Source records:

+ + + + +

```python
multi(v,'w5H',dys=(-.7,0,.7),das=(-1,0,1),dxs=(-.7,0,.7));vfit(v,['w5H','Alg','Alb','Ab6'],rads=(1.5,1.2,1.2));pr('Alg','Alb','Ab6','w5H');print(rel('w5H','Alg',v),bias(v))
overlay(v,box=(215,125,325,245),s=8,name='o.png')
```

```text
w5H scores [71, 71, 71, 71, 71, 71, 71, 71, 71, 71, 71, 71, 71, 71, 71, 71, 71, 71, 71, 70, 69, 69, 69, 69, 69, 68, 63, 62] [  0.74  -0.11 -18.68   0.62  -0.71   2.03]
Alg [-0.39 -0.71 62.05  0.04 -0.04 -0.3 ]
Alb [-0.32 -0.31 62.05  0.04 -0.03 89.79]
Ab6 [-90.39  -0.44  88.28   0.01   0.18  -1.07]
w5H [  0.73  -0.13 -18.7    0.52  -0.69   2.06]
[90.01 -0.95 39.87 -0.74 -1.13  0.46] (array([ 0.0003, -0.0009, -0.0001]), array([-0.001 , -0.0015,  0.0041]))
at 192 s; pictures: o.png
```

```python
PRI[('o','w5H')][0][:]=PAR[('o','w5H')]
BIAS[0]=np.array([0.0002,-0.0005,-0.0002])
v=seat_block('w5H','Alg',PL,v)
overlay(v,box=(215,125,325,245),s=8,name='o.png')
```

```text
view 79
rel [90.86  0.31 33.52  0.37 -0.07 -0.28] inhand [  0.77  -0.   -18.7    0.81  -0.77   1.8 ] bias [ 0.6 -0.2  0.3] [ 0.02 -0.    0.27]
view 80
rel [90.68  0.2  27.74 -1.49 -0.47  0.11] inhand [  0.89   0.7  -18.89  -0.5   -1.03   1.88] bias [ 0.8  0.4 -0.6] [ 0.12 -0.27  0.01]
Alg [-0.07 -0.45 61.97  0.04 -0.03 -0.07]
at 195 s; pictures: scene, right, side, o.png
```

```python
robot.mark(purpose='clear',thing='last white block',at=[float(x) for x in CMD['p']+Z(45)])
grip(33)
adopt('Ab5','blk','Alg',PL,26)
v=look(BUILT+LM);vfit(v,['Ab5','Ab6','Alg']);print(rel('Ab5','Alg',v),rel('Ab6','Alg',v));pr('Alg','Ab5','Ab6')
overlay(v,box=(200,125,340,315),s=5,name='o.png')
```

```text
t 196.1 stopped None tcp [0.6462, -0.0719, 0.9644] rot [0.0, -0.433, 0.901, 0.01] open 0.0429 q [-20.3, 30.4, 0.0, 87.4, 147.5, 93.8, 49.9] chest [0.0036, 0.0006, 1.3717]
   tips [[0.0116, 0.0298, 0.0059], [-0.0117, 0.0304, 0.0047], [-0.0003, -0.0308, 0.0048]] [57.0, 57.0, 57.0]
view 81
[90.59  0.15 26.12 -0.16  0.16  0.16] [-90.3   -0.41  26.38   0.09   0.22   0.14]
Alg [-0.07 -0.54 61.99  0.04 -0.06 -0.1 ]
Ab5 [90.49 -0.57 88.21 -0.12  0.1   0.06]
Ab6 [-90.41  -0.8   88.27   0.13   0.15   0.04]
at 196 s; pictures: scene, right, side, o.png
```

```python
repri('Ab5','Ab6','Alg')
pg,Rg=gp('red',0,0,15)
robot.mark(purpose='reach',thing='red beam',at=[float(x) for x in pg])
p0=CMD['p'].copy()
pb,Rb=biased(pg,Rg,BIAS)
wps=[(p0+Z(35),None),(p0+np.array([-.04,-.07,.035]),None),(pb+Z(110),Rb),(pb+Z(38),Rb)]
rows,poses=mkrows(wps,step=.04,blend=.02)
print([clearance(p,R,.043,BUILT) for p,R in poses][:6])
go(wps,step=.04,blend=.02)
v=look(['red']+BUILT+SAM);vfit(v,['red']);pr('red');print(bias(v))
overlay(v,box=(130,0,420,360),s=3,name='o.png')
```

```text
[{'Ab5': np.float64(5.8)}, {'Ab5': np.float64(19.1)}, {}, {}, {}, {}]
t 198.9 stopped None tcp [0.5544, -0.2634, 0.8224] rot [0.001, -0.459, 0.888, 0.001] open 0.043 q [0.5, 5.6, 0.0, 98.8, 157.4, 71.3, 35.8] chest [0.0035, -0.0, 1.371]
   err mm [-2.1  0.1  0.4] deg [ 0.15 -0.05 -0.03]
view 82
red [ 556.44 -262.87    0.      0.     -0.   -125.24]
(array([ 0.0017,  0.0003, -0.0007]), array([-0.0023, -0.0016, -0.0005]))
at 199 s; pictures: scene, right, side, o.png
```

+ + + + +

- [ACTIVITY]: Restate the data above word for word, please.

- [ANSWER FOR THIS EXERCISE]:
```python
multi(v,'w5H',dys=(-.7,0,.7),das=(-1,0,1),dxs=(-.7,0,.7));vfit(v,['w5H','Alg','Alb','Ab6'],rads=(1.5,1.2,1.2));pr('Alg','Alb','Ab6','w5H');print(rel('w5H','Alg',v),bias(v))
overlay(v,box=(215,125,325,245),s=8,name='o.png')
```

```text
w5H scores [71, 71, 71, 71, 71, 71, 71, 71, 71, 71, 71, 71, 71, 71, 71, 71, 71, 71, 71, 70, 69, 69, 69, 69, 69, 68, 63, 62] [  0.74  -0.11 -18.68   0.62  -0.71   2.03]
Alg [-0.39 -0.71 62.05  0.04 -0.04 -0.3 ]
Alb [-0.32 -0.31 62.05  0.04 -0.03 89.79]
Ab6 [-90.39  -0.44  88.28   0.01   0.18  -1.07]
w5H [  0.73  -0.13 -18.7    0.52  -0.69   2.06]
[90.01 -0.95 39.87 -0.74 -1.13  0.46] (array([ 0.0003, -0.0009, -0.0001]), array([-0.001 , -0.0015,  0.0041]))
at 192 s; pictures: o.png
```

```python
PRI[('o','w5H')][0][:]=PAR[('o','w5H')]
BIAS[0]=np.array([0.0002,-0.0005,-0.0002])
v=seat_block('w5H','Alg',PL,v)
overlay(v,box=(215,125,325,245),s=8,name='o.png')
```

```text
view 79
rel [90.86  0.31 33.52  0.37 -0.07 -0.28] inhand [  0.77  -0.   -18.7    0.81  -0.77   1.8 ] bias [ 0.6 -0.2  0.3] [ 0.02 -0.    0.27]
view 80
rel [90.68  0.2  27.74 -1.49 -0.47  0.11] inhand [  0.89   0.7  -18.89  -0.5   -1.03   1.88] bias [ 0.8  0.4 -0.6] [ 0.12 -0.27  0.01]
Alg [-0.07 -0.45 61.97  0.04 -0.03 -0.07]
at 195 s; pictures: scene, right, side, o.png
```

```python
robot.mark(purpose='clear',thing='last white block',at=[float(x) for x in CMD['p']+Z(45)])
grip(33)
adopt('Ab5','blk','Alg',PL,26)
v=look(BUILT+LM);vfit(v,['Ab5','Ab6','Alg']);print(rel('Ab5','Alg',v),rel('Ab6','Alg',v));pr('Alg','Ab5','Ab6')
overlay(v,box=(200,125,340,315),s=5,name='o.png')
```

```text
t 196.1 stopped None tcp [0.6462, -0.0719, 0.9644] rot [0.0, -0.433, 0.901, 0.01] open 0.0429 q [-20.3, 30.4, 0.0, 87.4, 147.5, 93.8, 49.9] chest [0.0036, 0.0006, 1.3717]
   tips [[0.0116, 0.0298, 0.0059], [-0.0117, 0.0304, 0.0047], [-0.0003, -0.0308, 0.0048]] [57.0, 57.0, 57.0]
view 81
[90.59  0.15 26.12 -0.16  0.16  0.16] [-90.3   -0.41  26.38   0.09   0.22   0.14]
Alg [-0.07 -0.54 61.99  0.04 -0.06 -0.1 ]
Ab5 [90.49 -0.57 88.21 -0.12  0.1   0.06]
Ab6 [-90.41  -0.8   88.27   0.13   0.15   0.04]
at 196 s; pictures: scene, right, side, o.png
```

```python
repri('Ab5','Ab6','Alg')
pg,Rg=gp('red',0,0,15)
robot.mark(purpose='reach',thing='red beam',at=[float(x) for x in pg])
p0=CMD['p'].copy()
pb,Rb=biased(pg,Rg,BIAS)
wps=[(p0+Z(35),None),(p0+np.array([-.04,-.07,.035]),None),(pb+Z(110),Rb),(pb+Z(38),Rb)]
rows,poses=mkrows(wps,step=.04,blend=.02)
print([clearance(p,R,.043,BUILT) for p,R in poses][:6])
go(wps,step=.04,blend=.02)
v=look(['red']+BUILT+SAM);vfit(v,['red']);pr('red');print(bias(v))
overlay(v,box=(130,0,420,360),s=3,name='o.png')
```

```text
[{'Ab5': np.float64(5.8)}, {'Ab5': np.float64(19.1)}, {}, {}, {}, {}]
t 198.9 stopped None tcp [0.5544, -0.2634, 0.8224] rot [0.001, -0.459, 0.888, 0.001] open 0.043 q [0.5, 5.6, 0.0, 98.8, 157.4, 71.3, 35.8] chest [0.0035, -0.0, 1.371]
   err mm [-2.1  0.1  0.4] deg [ 0.15 -0.05 -0.03]
view 82
red [ 556.44 -262.87    0.      0.     -0.   -125.24]
(array([ 0.0017,  0.0003, -0.0007]), array([-0.0023, -0.0016, -0.0005]))
at 199 s; pictures: scene, right, side, o.png
```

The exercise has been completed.